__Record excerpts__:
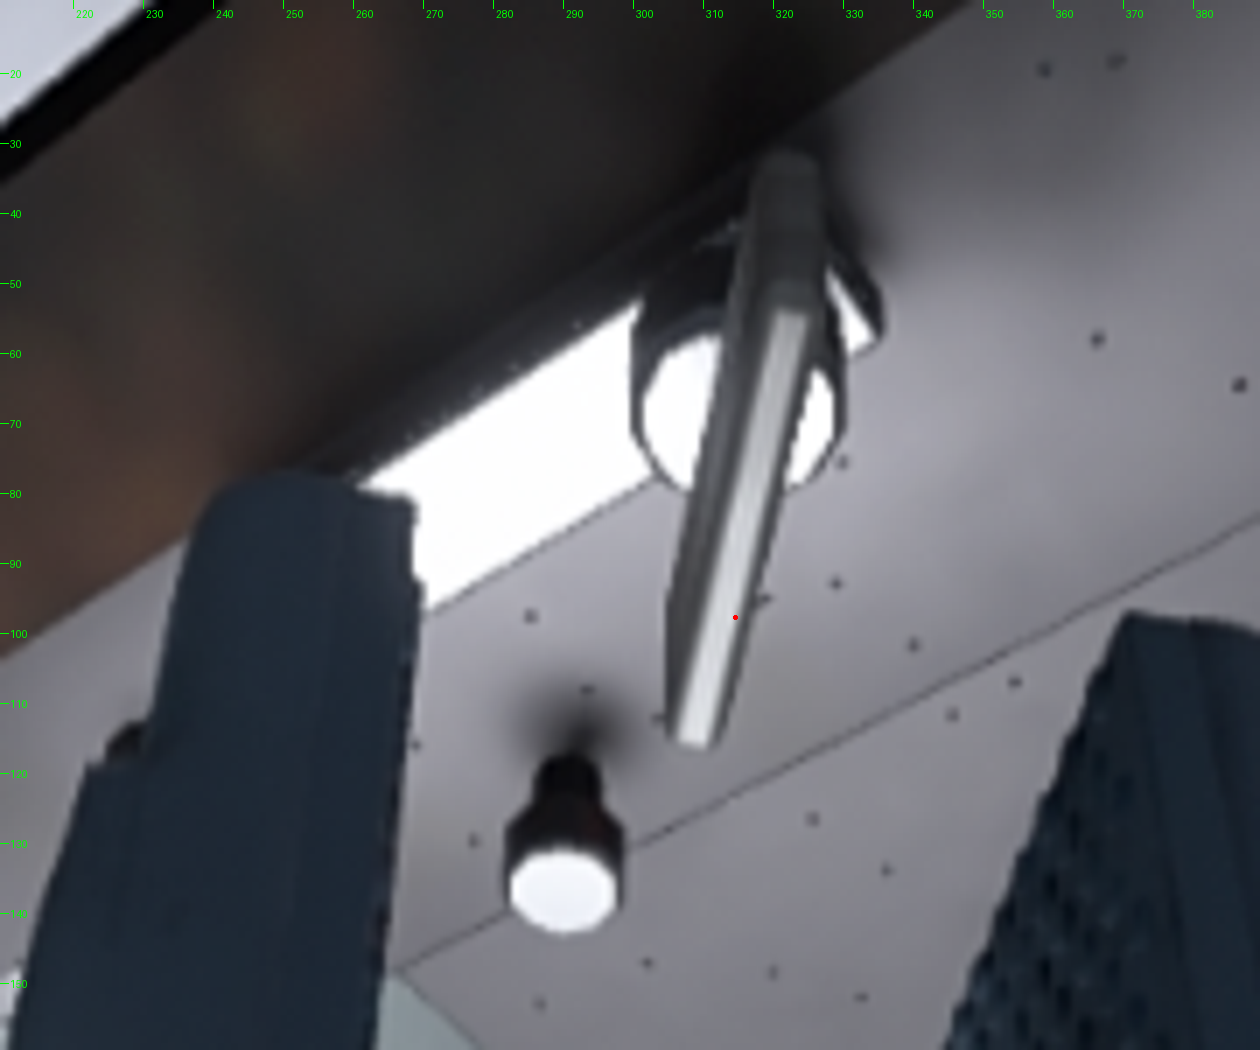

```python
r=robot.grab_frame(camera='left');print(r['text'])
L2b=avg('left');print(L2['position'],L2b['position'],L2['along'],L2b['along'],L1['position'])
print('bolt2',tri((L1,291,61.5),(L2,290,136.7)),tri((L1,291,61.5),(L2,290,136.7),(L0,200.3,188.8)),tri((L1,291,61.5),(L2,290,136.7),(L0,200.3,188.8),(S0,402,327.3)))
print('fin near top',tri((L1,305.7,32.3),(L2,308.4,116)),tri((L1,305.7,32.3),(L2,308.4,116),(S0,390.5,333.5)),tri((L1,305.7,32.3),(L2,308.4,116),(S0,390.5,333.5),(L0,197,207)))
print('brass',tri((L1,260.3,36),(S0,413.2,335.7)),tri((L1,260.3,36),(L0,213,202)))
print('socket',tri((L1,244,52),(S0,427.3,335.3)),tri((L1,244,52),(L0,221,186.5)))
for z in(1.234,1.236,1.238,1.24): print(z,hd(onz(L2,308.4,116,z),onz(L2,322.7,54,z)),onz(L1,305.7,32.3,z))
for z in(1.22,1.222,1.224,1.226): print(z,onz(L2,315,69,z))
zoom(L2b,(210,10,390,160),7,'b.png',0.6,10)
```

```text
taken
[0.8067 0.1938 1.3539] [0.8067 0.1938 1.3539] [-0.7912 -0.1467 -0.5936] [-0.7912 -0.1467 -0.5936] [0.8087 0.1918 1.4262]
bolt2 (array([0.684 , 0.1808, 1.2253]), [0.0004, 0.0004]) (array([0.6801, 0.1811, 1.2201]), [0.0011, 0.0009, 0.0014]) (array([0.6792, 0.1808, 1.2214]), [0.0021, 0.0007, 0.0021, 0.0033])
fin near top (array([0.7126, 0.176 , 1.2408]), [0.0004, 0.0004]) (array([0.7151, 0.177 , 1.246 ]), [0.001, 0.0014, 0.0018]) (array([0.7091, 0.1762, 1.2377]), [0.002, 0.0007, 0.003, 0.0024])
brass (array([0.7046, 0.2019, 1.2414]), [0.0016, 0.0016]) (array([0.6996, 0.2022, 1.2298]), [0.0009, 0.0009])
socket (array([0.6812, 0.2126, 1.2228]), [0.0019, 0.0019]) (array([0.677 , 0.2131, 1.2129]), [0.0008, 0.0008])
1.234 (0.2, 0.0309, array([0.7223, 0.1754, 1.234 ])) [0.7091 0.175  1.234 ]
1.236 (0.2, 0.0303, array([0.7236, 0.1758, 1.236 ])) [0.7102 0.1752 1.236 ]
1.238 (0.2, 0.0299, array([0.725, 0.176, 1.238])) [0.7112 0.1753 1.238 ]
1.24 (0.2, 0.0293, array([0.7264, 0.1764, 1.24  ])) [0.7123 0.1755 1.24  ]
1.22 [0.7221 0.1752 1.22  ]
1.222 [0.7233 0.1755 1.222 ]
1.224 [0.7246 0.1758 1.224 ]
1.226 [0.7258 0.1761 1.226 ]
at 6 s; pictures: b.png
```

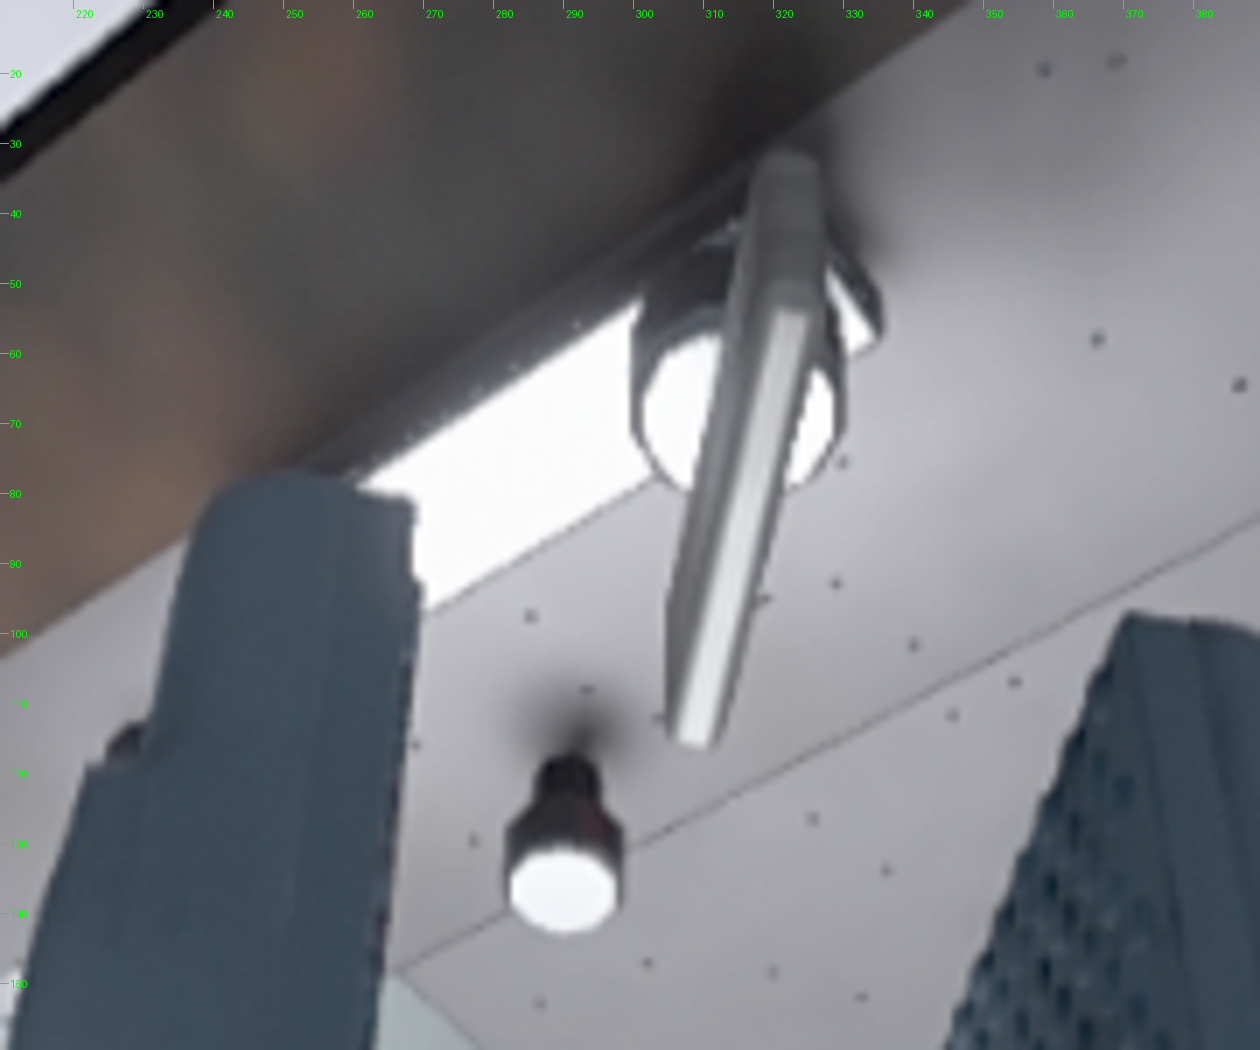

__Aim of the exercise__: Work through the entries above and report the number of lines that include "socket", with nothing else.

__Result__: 2